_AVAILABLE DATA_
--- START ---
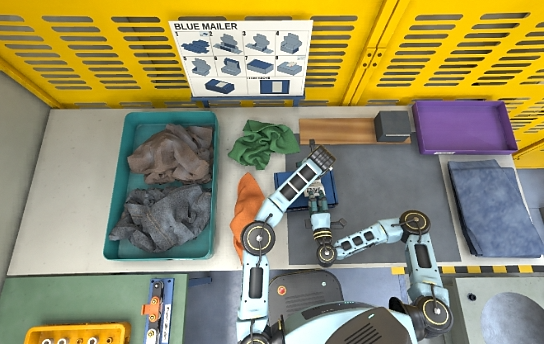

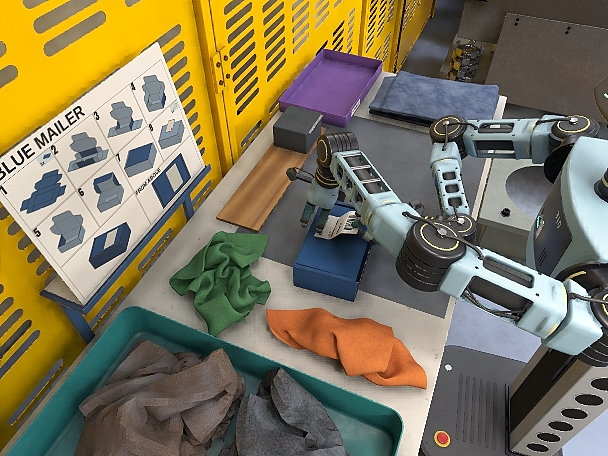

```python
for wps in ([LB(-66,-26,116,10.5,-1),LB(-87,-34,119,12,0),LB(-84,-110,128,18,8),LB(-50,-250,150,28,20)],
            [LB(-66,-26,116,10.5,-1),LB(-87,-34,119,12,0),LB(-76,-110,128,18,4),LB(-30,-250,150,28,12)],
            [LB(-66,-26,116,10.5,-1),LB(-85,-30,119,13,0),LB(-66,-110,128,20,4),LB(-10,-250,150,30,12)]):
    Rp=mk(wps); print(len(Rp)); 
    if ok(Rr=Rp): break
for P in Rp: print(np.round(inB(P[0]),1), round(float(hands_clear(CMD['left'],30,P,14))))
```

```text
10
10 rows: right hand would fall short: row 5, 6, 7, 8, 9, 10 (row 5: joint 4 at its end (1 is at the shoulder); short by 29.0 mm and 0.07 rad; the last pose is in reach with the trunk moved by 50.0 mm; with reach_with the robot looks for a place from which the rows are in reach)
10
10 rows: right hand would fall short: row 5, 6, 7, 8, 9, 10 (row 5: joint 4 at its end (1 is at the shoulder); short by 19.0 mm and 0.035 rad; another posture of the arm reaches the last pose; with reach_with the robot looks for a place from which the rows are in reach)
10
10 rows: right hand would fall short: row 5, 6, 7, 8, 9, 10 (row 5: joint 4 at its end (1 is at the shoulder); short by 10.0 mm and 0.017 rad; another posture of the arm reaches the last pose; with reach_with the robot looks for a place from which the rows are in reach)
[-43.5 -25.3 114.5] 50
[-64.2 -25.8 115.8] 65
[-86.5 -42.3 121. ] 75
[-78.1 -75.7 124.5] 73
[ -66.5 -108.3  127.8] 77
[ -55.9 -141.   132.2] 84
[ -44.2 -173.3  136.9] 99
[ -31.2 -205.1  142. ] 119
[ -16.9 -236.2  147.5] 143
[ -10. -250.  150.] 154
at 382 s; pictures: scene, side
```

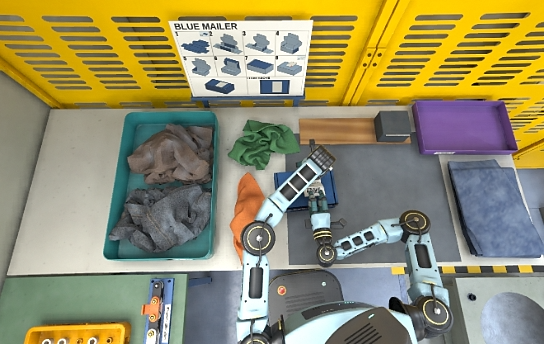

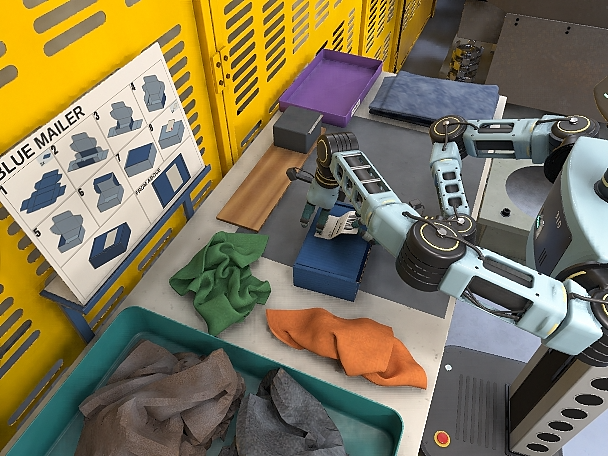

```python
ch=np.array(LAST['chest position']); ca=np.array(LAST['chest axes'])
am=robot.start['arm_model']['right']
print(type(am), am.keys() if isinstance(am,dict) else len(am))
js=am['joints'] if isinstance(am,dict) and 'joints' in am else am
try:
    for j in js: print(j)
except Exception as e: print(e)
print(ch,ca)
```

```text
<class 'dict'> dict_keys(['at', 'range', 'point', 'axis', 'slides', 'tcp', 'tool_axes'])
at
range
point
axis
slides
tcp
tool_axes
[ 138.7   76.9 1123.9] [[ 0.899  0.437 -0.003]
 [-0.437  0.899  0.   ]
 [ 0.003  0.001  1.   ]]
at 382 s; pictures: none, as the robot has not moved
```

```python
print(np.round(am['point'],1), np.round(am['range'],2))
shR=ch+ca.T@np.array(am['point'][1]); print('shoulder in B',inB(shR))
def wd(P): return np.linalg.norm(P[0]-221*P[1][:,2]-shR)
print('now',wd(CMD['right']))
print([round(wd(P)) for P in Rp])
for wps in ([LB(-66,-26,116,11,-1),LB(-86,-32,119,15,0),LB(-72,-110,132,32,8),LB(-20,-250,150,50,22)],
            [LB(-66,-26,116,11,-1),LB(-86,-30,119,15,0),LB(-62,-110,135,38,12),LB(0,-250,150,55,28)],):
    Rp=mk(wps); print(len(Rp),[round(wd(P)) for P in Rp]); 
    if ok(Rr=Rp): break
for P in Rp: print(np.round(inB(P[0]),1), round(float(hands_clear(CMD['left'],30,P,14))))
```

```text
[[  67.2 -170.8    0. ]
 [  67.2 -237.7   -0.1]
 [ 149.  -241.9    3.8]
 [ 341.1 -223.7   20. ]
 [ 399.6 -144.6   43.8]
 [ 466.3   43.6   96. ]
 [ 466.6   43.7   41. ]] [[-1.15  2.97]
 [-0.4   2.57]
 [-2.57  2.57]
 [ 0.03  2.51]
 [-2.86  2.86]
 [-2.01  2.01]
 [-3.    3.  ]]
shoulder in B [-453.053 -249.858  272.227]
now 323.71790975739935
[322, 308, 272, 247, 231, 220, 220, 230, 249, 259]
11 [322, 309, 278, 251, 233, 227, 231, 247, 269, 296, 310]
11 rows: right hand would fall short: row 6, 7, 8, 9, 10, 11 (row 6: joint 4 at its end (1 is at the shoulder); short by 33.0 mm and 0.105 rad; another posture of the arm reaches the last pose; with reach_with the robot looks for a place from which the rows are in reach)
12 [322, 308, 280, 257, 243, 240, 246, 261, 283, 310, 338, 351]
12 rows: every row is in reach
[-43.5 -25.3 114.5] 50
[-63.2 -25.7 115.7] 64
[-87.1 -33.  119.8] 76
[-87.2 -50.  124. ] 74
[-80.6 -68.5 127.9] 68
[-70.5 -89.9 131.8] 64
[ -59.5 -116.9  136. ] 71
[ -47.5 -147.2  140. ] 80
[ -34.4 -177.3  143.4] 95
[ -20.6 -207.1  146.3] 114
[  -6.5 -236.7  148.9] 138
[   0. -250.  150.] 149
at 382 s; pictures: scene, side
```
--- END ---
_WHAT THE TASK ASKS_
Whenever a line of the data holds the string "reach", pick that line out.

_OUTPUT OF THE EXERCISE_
10 rows: right hand would fall short: row 5, 6, 7, 8, 9, 10 (row 5: joint 4 at its end (1 is at the shoulder); short by 29.0 mm and 0.07 rad; the last pose is in reach with the trunk moved by 50.0 mm; with reach_with the robot looks for a place from which the rows are in reach)
10 rows: right hand would fall short: row 5, 6, 7, 8, 9, 10 (row 5: joint 4 at its end (1 is at the shoulder); short by 19.0 mm and 0.035 rad; another posture of the arm reaches the last pose; with reach_with the robot looks for a place from which the rows are in reach)
10 rows: right hand would fall short: row 5, 6, 7, 8, 9, 10 (row 5: joint 4 at its end (1 is at the shoulder); short by 10.0 mm and 0.017 rad; another posture of the arm reaches the last pose; with reach_with the robot looks for a place from which the rows are in reach)
11 rows: right hand would fall short: row 6, 7, 8, 9, 10, 11 (row 6: joint 4 at its end (1 is at the shoulder); short by 33.0 mm and 0.105 rad; another posture of the arm reaches the last pose; with reach_with the robot looks for a place from which the rows are in reach)
12 rows: every row is in reach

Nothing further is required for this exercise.